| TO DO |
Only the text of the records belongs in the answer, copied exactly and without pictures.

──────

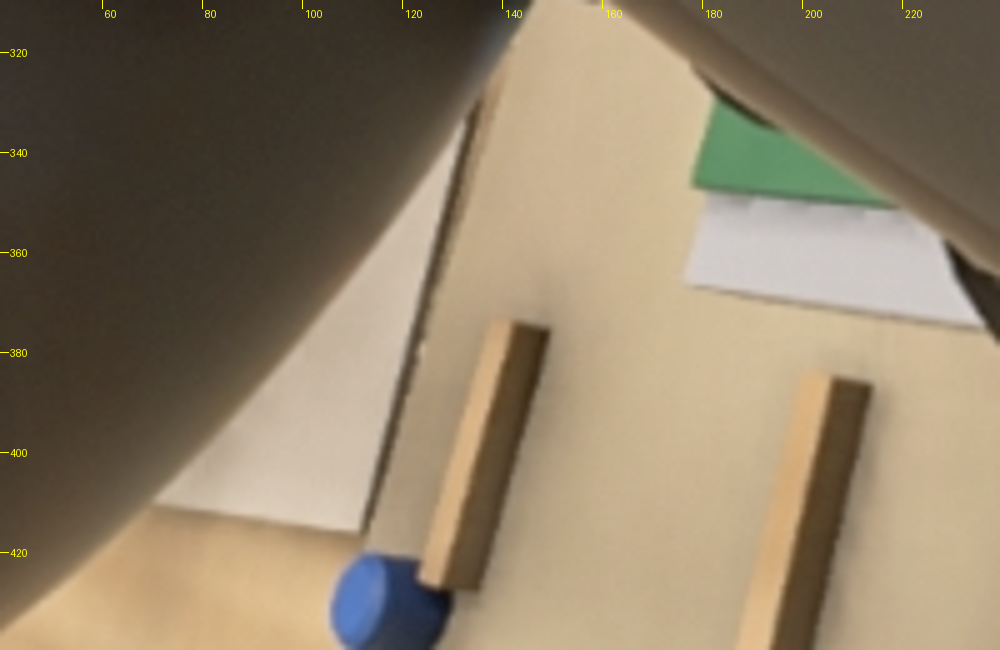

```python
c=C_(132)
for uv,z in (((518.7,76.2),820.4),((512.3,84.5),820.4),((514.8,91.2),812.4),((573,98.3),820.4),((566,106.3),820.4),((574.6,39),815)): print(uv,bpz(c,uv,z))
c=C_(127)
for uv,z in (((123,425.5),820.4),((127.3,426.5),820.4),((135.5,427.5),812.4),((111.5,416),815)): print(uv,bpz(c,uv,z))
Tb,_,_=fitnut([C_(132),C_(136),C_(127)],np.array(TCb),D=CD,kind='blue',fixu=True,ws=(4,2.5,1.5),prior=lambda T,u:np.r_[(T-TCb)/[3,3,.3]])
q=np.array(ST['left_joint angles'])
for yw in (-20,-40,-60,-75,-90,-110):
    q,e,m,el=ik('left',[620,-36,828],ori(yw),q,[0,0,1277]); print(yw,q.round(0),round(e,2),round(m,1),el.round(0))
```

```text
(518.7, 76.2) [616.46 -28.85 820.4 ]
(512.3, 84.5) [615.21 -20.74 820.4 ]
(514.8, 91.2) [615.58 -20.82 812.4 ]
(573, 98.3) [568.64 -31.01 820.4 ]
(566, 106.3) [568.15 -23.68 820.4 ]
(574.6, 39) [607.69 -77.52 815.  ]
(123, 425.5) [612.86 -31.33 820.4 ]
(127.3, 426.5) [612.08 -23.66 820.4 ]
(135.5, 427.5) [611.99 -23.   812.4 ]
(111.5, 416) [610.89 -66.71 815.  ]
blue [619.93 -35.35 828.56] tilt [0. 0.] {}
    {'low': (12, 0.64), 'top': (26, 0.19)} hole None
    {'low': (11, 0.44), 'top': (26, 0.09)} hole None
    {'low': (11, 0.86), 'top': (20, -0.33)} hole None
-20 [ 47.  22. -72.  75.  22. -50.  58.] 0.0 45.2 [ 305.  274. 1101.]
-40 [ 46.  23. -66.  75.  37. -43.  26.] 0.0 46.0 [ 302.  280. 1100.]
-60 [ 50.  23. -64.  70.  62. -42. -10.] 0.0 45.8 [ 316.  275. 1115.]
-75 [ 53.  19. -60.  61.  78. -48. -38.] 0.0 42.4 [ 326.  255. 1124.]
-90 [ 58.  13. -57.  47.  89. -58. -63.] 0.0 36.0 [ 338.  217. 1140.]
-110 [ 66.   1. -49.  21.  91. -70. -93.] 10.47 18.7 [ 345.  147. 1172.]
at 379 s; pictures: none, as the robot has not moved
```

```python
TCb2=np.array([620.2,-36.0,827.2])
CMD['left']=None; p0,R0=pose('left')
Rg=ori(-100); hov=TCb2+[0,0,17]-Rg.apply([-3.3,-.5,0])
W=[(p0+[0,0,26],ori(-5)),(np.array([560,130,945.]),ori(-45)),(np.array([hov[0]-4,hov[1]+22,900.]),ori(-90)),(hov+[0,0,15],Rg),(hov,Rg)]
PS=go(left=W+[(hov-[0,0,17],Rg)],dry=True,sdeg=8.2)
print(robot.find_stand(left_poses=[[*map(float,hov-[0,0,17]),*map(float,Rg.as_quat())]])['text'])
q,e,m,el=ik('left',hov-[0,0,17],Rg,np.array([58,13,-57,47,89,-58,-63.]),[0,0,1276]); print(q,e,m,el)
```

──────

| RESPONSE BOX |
```python
c=C_(132)
for uv,z in (((518.7,76.2),820.4),((512.3,84.5),820.4),((514.8,91.2),812.4),((573,98.3),820.4),((566,106.3),820.4),((574.6,39),815)): print(uv,bpz(c,uv,z))
c=C_(127)
for uv,z in (((123,425.5),820.4),((127.3,426.5),820.4),((135.5,427.5),812.4),((111.5,416),815)): print(uv,bpz(c,uv,z))
Tb,_,_=fitnut([C_(132),C_(136),C_(127)],np.array(TCb),D=CD,kind='blue',fixu=True,ws=(4,2.5,1.5),prior=lambda T,u:np.r_[(T-TCb)/[3,3,.3]])
q=np.array(ST['left_joint angles'])
for yw in (-20,-40,-60,-75,-90,-110):
    q,e,m,el=ik('left',[620,-36,828],ori(yw),q,[0,0,1277]); print(yw,q.round(0),round(e,2),round(m,1),el.round(0))
```

```text
(518.7, 76.2) [616.46 -28.85 820.4 ]
(512.3, 84.5) [615.21 -20.74 820.4 ]
(514.8, 91.2) [615.58 -20.82 812.4 ]
(573, 98.3) [568.64 -31.01 820.4 ]
(566, 106.3) [568.15 -23.68 820.4 ]
(574.6, 39) [607.69 -77.52 815.  ]
(123, 425.5) [612.86 -31.33 820.4 ]
(127.3, 426.5) [612.08 -23.66 820.4 ]
(135.5, 427.5) [611.99 -23.   812.4 ]
(111.5, 416) [610.89 -66.71 815.  ]
blue [619.93 -35.35 828.56] tilt [0. 0.] {}
    {'low': (12, 0.64), 'top': (26, 0.19)} hole None
    {'low': (11, 0.44), 'top': (26, 0.09)} hole None
    {'low': (11, 0.86), 'top': (20, -0.33)} hole None
-20 [ 47.  22. -72.  75.  22. -50.  58.] 0.0 45.2 [ 305.  274. 1101.]
-40 [ 46.  23. -66.  75.  37. -43.  26.] 0.0 46.0 [ 302.  280. 1100.]
-60 [ 50.  23. -64.  70.  62. -42. -10.] 0.0 45.8 [ 316.  275. 1115.]
-75 [ 53.  19. -60.  61.  78. -48. -38.] 0.0 42.4 [ 326.  255. 1124.]
-90 [ 58.  13. -57.  47.  89. -58. -63.] 0.0 36.0 [ 338.  217. 1140.]
-110 [ 66.   1. -49.  21.  91. -70. -93.] 10.47 18.7 [ 345.  147. 1172.]
at 379 s; pictures: none, as the robot has not moved
```

```python
TCb2=np.array([620.2,-36.0,827.2])
CMD['left']=None; p0,R0=pose('left')
Rg=ori(-100); hov=TCb2+[0,0,17]-Rg.apply([-3.3,-.5,0])
W=[(p0+[0,0,26],ori(-5)),(np.array([560,130,945.]),ori(-45)),(np.array([hov[0]-4,hov[1]+22,900.]),ori(-90)),(hov+[0,0,15],Rg),(hov,Rg)]
PS=go(left=W+[(hov-[0,0,17],Rg)],dry=True,sdeg=8.2)
print(robot.find_stand(left_poses=[[*map(float,hov-[0,0,17]),*map(float,Rg.as_quat())]])['text'])
q,e,m,el=ik('left',hov-[0,0,17],Rg,np.array([58,13,-57,47,89,-58,-63.]),[0,0,1276]); print(q,e,m,el)
```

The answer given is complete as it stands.